What Is the Terminal Velocity of a 70 kg Sky Diver?

[link1388]

Homework Statement

A sky diver with a mass of 70 kg jumps from an aircraft. The aerodynamic drag force acting on
the sky diver is known to be FD =kV^2

, where k=.25 N.s^2/m^2

Determine the maximum speed of free fall for the sky diver and the speed reached after 100 m of fall. Plot the speed of the sky
diver as a function of time and as a function of distance fallen

Homework Equations

F=ma

Fg - kV^2 = ma

The Attempt at a Solution

Well I did find Velocity Max to be

mg -.25V^2 = ma

mg - .25V^2 = 0 (a=0 because of terminal velocity)

Vmax = 52.4 m/s

But I am really confused on finding V(x) so I can find the speed at 100m? : /

 

[edgepflow]

First find V(t).

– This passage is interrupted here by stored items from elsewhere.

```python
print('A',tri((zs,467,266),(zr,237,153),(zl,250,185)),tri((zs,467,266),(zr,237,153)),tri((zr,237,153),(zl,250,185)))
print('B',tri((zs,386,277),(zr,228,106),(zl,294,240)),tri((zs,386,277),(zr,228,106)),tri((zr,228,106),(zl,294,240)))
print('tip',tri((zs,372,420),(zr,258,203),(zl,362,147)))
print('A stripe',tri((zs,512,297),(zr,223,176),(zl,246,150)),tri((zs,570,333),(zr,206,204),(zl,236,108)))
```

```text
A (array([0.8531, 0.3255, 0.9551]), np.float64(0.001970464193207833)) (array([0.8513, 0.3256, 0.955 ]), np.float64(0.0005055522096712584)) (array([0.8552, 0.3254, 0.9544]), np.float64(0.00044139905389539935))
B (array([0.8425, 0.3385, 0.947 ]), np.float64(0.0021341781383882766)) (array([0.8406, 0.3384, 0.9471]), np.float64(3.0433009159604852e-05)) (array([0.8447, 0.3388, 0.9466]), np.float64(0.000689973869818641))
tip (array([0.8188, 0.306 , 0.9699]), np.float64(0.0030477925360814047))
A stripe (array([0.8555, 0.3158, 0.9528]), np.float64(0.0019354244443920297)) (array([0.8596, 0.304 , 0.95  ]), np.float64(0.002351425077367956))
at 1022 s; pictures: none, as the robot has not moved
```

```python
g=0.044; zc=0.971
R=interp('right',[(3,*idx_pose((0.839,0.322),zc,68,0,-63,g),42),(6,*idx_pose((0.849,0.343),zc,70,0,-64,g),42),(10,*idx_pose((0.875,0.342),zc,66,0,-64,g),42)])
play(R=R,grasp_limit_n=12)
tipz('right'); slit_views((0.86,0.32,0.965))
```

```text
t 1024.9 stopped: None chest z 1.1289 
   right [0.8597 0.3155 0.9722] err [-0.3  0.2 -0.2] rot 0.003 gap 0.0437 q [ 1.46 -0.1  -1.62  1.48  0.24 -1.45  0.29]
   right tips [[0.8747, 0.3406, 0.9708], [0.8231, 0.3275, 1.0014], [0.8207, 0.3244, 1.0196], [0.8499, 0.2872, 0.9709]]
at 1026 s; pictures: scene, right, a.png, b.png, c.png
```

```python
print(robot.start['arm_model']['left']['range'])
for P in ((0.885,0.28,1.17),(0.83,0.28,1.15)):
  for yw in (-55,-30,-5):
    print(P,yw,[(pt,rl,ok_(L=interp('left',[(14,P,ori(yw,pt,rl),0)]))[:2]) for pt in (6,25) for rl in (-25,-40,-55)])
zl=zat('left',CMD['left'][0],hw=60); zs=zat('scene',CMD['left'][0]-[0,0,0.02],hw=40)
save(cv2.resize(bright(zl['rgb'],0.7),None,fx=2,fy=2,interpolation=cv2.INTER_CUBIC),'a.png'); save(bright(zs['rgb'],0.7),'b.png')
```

Apply Newton's 2nd law again:

Fnet = ma = m dv/dt

The forces acting on the sky diver, as you noticed are:

Fnet = mg - k v^2

Now you can solve this differential equation for V(t).

The position function, s(t), can then be found from: V(t) = ds(t) / dt.

 

[RTW69]

Great problem. The first integration is pretty straight forward but the second integration to find dx/dt=v is ugly as is the simplifications. I would suggest going to the Wolframalpha.com site for the math.

 

[link1388]

Ok I think I got the first integration but the second ones definitely going to be tricky lol Thanks.

 

[DeeNos]

Great job calculating the maximum velocity of the sky diver! To find the speed at 100m, we can use the equations of motion:

Vf^2 = Vi^2 + 2ad

where Vf is the final velocity, Vi is the initial velocity, a is acceleration, and d is distance.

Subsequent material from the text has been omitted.